Next Monday April 4, our team members at DeustoCCM, Alexandra Borkowski with an Internship for her MsC. in Computational and Applied Mathematics and Yassine El gantouh Postdoctoral Reseacher from UAM, will be talking in a double session as part of the CCM – Chair of Computational Mathematics seminars, about:
11:00H “The RBM-MPC Strategy for linear-quadratic optimal control”
By Alexandra Borkowski
Abstract. This talk introduces the MPC-RBM Strategy for Optimal Control Problems, which combines Model Predictive Control (MPC) and the Random Batch Method (RBM). This strategy repetitively predicts an optimal control for reduced dynamics and subsequently applies it to the original dynamics. In this context, the question arises whether this strategy is stabilizing and to what extent the MPC-RBM strategy approximates the true Optimal Control of the given Optimal Control Problem.
To facilitate this analysis, we consider linear dynamical systems with quadratic cost functions, so-called LQR-Problems, whose analytical solutions are given in a feedback form based on solutions to the Matrix Riccati Equations.
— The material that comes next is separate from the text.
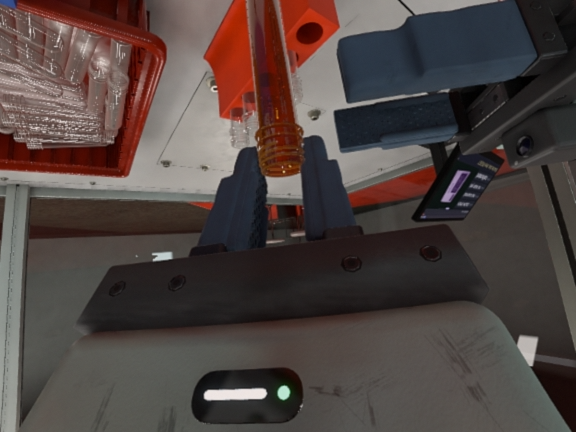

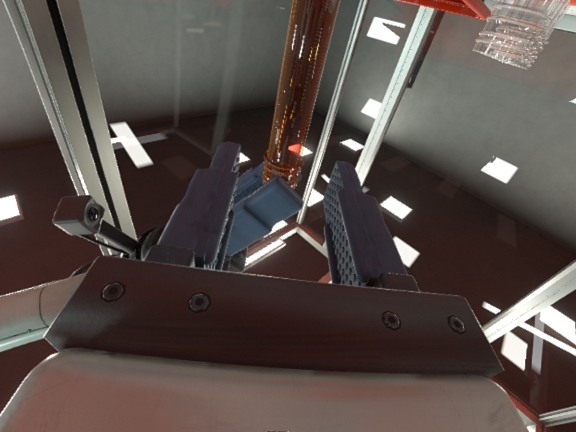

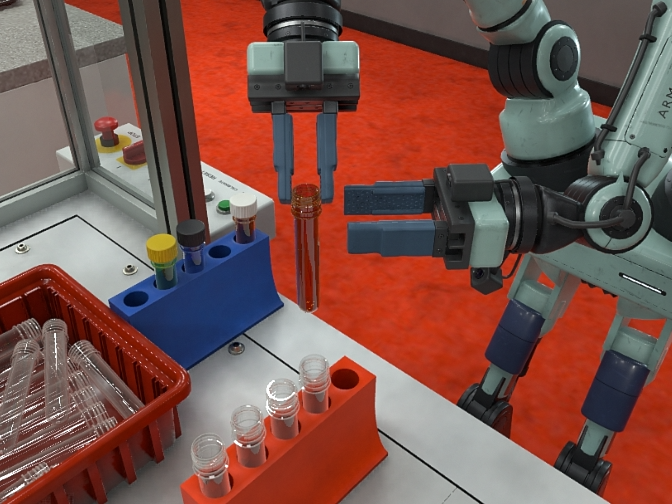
We derive Stability and Convergence Results for the MPC-RBM Strategy applied to these LQR-Problems and illustrate its application in a numerical example.
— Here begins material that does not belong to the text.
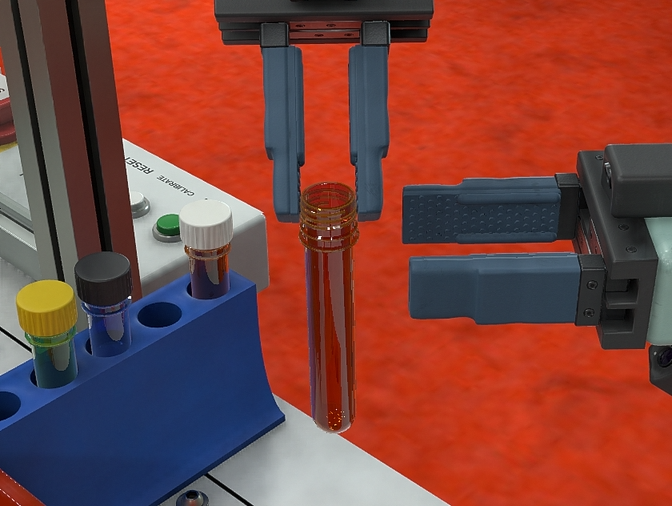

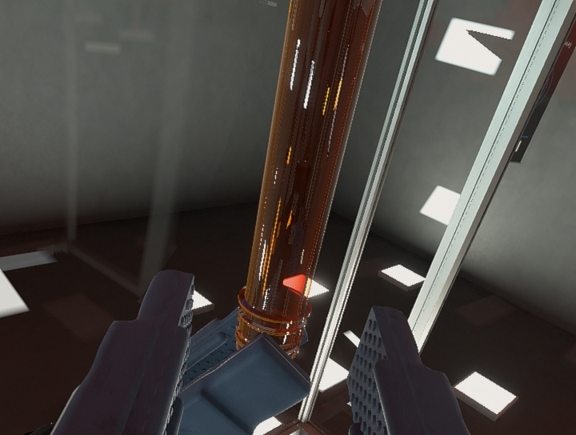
11:30H “Controllability of transport network systems by the regular linear systems approach”
By Yassine El gantouh
Abstract. In this talk, we study the controllability properties of a class of transport processes on metric graphs subjected to time-invariant transmission conditions. Based on the feedback theory of infinite-dimensional linear systems, we introduce a necessary and sufficient condition for the boundary approximate controllability of such systems. Starting from this condition, we characterize approximate controllability in terms of an algebraic property of the system coefficients, which reduces to the usual Kalman controllability criterion in the case of a simple transport process. In addition, we present a new algebraic controllability condition in terms of the generic rank of the so-called extended controllability matrix associated with the transport network system.